無意識に発動する再生能力は仕方ないとして、彼女は自分をたった一つの命しかない人間として生きている。
それが如何に大切なことなのか、僕は分かろうとして、分かっていなかった。
人の命の大切さを、理解出来ていなかった。
どうやら彼女に教えられたらしい。
その大切さとやらを。
なら僕も、隠すことなく話すべきだろう。
「分かった。君が吸血鬼であることは黙っている」
「ほ、本当ですか!?」
「ああ、それと、君に聞いてもらいたいことがある」
「……………聞いてもらいたいこと?」
「そうだ。僕は………」
と続けようとしたところで、
ヒュン!
風を切り裂くような音がグラウンドに響き渡り、星河姫刹の左腕から赤い鮮血が舞った。
「うっあぁぁぁ!」
倒れ込み激痛を訴える姫刹の叫び声が上がる。
「姫刹!?」
何だ、今のは?
光の矢みたいなものが、姫刹を射った。
「誰だ!?」
僕は光が飛んできた方に向けて叫んだ。
姫刹の傷はすでに塞がっているが、痛みは残っているのかまだ動けないでいる。彼女を庇うように立った僕は、暗闇の中の気配を探る。
誰だ。誰が姫刹を射った。
慎重に警戒を高めていく僕とは対象に、彼女はあまりにも無造作に真っ正面から堂々と現れた。

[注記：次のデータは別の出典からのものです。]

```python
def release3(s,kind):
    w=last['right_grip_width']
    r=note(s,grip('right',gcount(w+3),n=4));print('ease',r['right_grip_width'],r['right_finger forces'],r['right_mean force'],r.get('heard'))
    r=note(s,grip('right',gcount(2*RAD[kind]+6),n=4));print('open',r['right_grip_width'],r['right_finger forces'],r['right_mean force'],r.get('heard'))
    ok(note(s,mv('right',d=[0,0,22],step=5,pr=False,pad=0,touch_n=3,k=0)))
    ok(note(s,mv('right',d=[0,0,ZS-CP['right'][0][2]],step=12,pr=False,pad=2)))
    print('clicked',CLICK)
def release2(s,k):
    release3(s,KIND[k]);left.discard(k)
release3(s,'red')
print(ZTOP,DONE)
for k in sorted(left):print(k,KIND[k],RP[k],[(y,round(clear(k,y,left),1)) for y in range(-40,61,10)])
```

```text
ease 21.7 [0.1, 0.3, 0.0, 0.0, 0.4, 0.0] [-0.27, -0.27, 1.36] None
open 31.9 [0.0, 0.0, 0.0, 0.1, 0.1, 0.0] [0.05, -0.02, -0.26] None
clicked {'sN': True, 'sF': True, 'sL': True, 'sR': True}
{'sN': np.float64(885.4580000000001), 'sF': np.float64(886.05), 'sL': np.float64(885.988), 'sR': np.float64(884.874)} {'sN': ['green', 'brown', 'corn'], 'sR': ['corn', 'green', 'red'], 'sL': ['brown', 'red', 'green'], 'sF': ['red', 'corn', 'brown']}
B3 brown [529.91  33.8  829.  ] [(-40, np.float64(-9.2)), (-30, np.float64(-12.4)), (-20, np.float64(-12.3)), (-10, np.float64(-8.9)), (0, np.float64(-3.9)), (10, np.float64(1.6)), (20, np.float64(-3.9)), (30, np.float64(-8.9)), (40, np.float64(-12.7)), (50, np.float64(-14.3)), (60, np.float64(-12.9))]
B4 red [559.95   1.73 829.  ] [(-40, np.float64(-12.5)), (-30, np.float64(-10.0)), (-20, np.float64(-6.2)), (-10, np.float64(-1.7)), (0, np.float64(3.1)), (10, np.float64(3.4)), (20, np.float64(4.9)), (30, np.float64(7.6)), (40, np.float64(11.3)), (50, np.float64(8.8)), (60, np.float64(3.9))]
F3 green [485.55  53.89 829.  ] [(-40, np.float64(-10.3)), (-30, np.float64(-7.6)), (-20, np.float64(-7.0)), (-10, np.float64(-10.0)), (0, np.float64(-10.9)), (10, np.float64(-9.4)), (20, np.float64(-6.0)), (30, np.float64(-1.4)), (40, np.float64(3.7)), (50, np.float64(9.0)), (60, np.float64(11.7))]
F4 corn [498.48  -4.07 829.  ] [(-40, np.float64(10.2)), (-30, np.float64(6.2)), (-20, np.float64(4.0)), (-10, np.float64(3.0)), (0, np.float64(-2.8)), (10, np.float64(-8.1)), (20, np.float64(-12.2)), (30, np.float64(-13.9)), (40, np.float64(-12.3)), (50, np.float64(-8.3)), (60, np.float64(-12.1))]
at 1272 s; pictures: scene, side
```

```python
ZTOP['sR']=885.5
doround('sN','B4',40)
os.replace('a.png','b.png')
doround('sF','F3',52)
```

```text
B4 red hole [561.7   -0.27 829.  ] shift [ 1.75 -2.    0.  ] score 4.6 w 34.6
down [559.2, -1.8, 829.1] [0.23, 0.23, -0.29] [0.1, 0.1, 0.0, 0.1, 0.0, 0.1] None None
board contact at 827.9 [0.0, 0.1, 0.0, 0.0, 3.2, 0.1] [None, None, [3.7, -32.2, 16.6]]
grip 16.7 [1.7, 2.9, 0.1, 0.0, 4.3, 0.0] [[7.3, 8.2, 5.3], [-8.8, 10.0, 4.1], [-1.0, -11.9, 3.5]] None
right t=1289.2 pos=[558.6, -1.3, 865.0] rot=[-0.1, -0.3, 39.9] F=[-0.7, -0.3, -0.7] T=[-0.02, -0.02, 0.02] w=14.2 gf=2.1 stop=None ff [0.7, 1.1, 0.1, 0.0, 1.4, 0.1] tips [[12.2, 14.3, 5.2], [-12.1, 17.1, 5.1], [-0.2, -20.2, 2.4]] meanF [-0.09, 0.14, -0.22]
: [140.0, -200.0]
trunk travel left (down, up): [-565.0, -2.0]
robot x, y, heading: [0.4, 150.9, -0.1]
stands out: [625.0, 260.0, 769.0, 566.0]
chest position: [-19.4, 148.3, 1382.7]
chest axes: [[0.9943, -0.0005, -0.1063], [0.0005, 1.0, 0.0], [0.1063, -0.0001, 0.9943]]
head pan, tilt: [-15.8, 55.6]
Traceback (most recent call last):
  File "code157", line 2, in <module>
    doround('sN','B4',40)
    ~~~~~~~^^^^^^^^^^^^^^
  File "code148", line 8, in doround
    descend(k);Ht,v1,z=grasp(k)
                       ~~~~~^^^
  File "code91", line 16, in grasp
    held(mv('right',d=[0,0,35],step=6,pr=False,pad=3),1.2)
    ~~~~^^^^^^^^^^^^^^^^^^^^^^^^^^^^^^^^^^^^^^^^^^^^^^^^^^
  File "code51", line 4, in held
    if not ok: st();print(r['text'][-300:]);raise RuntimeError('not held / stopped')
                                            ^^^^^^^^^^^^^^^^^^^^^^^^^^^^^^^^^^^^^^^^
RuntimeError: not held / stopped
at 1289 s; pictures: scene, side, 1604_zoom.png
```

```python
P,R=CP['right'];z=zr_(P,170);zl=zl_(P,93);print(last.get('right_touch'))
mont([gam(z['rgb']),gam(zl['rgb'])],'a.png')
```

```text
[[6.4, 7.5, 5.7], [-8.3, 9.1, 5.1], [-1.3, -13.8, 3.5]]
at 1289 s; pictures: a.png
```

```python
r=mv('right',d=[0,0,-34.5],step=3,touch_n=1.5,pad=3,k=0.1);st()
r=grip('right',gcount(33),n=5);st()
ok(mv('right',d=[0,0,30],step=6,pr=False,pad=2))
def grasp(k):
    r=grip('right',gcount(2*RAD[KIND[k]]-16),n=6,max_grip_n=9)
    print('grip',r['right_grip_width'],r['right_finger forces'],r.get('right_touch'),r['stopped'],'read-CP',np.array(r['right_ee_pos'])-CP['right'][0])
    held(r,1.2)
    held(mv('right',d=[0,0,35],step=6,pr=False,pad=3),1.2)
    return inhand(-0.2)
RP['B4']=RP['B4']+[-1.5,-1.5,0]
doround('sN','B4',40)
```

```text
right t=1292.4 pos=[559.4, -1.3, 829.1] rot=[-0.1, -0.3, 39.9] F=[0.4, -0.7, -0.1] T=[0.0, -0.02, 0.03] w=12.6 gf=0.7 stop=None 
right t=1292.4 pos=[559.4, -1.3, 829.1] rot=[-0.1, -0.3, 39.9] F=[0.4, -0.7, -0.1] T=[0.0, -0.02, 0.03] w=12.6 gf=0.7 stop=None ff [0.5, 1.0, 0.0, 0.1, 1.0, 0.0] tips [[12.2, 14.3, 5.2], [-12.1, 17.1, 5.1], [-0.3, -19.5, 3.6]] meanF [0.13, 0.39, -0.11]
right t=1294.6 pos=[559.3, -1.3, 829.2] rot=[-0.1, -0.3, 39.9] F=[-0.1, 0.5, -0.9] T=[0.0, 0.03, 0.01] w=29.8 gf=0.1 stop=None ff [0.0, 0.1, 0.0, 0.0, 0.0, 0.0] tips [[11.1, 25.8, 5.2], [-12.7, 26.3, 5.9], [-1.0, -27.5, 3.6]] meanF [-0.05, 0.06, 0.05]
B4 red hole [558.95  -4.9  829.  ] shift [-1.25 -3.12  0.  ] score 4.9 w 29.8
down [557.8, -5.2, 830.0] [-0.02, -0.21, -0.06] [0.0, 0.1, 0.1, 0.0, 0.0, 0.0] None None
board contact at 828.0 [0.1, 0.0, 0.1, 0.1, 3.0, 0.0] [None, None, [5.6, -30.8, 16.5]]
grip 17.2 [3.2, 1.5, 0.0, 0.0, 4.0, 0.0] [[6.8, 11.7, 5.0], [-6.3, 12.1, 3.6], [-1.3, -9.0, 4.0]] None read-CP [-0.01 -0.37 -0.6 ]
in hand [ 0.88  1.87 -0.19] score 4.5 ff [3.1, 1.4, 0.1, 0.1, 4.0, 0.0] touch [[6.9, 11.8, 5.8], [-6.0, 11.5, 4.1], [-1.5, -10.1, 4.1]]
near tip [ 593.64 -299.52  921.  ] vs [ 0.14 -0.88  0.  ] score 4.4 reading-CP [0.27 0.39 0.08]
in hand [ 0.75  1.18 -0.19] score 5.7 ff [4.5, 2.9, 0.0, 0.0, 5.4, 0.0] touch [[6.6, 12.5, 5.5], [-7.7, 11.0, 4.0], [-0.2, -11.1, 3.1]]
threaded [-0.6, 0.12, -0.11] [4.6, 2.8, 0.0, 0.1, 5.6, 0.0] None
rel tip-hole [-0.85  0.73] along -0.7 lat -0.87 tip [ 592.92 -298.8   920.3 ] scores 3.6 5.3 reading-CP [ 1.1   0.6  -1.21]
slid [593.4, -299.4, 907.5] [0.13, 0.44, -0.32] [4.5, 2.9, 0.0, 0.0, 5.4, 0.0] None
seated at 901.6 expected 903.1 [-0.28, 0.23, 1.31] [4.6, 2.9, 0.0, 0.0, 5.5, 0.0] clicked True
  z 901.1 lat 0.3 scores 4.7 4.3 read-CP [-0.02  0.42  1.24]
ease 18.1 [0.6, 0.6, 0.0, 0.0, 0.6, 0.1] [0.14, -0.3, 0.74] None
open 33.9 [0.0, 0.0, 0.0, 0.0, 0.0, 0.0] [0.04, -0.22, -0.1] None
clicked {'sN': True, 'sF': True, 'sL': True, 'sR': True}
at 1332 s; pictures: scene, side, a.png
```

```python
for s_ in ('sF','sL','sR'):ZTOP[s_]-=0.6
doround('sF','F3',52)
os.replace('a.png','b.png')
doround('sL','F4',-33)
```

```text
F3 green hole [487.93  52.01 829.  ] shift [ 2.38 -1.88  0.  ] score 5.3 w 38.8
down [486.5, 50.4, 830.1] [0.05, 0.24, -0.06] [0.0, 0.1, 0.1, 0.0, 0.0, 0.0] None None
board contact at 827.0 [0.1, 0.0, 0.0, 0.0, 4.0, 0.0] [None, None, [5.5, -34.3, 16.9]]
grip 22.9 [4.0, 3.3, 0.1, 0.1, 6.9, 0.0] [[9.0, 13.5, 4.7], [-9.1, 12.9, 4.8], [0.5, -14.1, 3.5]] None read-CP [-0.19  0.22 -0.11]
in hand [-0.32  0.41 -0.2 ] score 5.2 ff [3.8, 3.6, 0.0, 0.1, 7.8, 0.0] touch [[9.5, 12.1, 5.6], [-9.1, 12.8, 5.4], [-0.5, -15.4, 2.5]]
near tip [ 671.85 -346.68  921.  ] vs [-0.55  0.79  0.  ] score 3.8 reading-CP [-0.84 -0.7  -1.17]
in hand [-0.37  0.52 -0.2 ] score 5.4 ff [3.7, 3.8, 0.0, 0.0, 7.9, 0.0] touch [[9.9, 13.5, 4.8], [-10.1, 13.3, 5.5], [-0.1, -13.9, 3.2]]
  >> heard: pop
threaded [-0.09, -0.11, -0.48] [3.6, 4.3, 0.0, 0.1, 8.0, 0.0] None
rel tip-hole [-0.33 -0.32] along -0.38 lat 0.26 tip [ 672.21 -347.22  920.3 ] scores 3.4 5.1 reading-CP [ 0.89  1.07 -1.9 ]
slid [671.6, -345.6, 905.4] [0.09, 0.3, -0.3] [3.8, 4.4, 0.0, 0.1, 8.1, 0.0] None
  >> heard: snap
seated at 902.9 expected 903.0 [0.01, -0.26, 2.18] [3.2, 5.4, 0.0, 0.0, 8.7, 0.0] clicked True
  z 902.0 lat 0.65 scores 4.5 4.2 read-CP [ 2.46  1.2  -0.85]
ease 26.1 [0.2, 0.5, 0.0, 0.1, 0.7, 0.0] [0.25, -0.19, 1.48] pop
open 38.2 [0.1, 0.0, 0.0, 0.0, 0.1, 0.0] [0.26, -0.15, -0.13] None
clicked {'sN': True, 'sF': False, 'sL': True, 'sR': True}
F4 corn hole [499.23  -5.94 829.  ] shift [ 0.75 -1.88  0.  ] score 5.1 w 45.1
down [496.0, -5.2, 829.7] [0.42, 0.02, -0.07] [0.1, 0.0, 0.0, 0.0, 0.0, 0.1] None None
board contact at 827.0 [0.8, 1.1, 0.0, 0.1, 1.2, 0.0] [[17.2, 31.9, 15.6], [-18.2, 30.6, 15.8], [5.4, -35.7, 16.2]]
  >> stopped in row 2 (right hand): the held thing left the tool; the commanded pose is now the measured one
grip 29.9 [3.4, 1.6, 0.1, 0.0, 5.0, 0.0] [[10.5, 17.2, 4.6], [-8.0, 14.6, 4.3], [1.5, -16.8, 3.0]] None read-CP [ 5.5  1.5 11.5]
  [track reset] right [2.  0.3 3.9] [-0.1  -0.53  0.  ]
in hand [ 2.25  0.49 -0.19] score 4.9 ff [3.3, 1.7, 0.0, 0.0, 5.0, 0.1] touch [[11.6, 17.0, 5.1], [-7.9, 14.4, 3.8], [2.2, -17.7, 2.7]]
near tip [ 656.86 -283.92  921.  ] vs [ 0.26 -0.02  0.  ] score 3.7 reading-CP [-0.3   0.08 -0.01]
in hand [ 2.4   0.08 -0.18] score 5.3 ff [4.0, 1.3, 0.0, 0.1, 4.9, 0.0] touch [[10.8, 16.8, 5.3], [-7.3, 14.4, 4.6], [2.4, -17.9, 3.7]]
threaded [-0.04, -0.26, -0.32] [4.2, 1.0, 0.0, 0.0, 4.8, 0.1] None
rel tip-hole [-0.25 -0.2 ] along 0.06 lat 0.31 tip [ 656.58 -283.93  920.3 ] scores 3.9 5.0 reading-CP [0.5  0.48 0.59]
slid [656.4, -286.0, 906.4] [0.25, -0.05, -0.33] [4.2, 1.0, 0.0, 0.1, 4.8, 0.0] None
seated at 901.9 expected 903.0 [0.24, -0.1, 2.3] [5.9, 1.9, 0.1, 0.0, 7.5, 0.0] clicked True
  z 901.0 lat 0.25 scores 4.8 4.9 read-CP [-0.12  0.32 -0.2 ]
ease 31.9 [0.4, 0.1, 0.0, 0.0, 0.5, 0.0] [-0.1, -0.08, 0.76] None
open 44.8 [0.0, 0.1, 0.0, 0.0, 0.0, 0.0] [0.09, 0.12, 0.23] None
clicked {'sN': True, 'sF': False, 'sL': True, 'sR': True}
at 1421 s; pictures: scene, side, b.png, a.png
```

「…………放課後のあのときに見せた再生能力。やっぱり、あなたは吸血鬼だったみたいだね」
「君は………」
闇の中でも月明かりに輝く黒く長い髪を靡かせて、彼女―――赤城優希姫はそこに降り立つ。
左手に握った銀の弓を、星河姫刹に向けながら。
「私は魔物退治を生業にする神の使徒・天使の一族、赤城家の優希姫。伝説にして最強の魔物―――吸血鬼・星河姫刹を討伐するために来たの」
「何を、言っている………優希姫………」
僕の思考は真っ白になっていた。
「魔物は神の敵。それが誰であろうと」
何故、優希姫が………。
「夕月、例えあなたの後輩だったとしても、相手が魔物である限り私は討伐する」
いつもの優希姫じゃない。
この冷たく突き刺すような威圧感。
「どきなさい、夕月……」
その口調さえも、僕には別人に思えた。
僕は生まれて始めて恐怖という感情をこの身に感じることとなった。
他ならぬ親友の、殺意によって。
何でもない平日だった。
本当に何でもない平日だった。
それなのに、どうして………、
「どうしてだ!?」
誰に向けた言葉だったのか、僕にも分からない。
ただ運命を呪うように、僕は叫んだ。